I find it odd that Adobe is growing cold toward Apple, well maybe not. (anybody remember Premier?) As Steve Jobs has said many times….Apple is a software company. Rather than celebrating the defeat of Quark, maybe Adobe should focus on one of the main reasons they won that battle in the first place, customer service. Otherwise, it is not a wild assumption that there could be more professional level applications coming out of Cupertino in the near future.
I don’t know, this is a very kind post regarding CS. As an interface designer, it could be said that their glossing over the interfaces to appear consistent has made it even harder to use the suite given their extreme lack of UI consistency in real function.

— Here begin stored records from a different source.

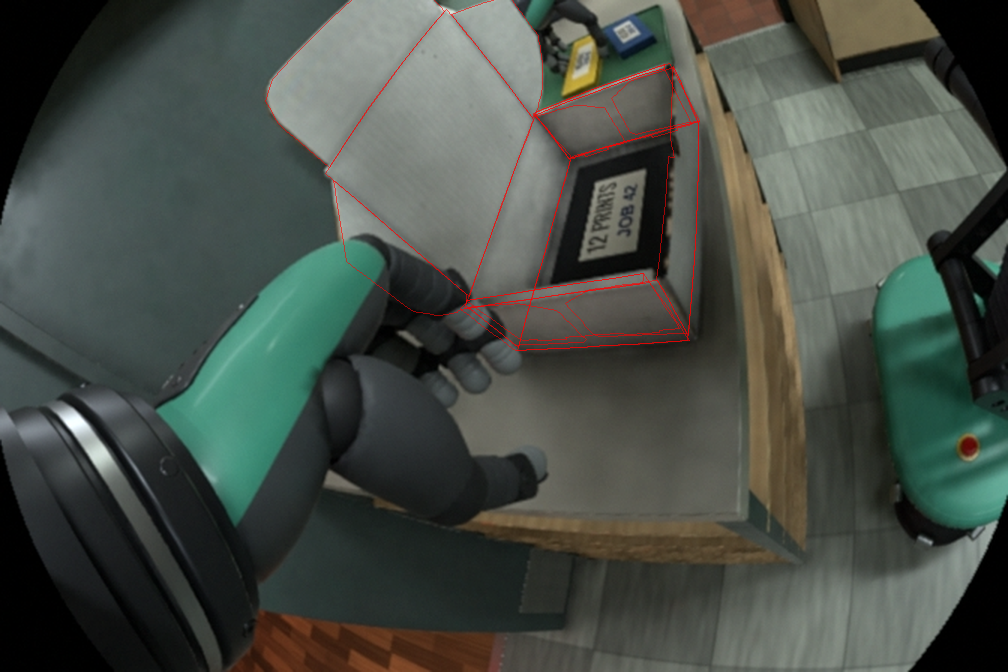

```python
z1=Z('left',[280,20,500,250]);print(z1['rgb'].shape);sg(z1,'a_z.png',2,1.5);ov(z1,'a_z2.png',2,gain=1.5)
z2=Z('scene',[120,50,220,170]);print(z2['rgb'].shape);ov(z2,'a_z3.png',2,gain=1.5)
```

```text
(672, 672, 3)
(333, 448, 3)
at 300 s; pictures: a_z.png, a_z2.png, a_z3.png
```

The inconsistency list is long:
OpenType (all type pallets really), symbols, linked file management, styles (character, object, and paragraph), key commands (cmd H to hide the app or edges?), stroke pallet, color/swatch management, effects/filters/etc are drastically different in each app but for the same result, handling of filling objects and strokes (gradients in strokes in ID but not Ai)Ё I have to stop, but these should be identical in function and interface across the Adobe CS.
I know, working a lot with developers, that these things are wildly complex. But they continue adding features and changing legacy elements as they go, and not towards consistency and a single UI, but with more divergence and confusion.
They haven’t even treated capitalization in the icons consistently.
I would also assert that their rampant inconsistency has lead to more bloat. A modularly built suite would allow shared UI. That could lead to a single core app with context-sensitive management of interface. (think double click a rasterized object, get PS tools, within your multi-page document, with vector tools from ai).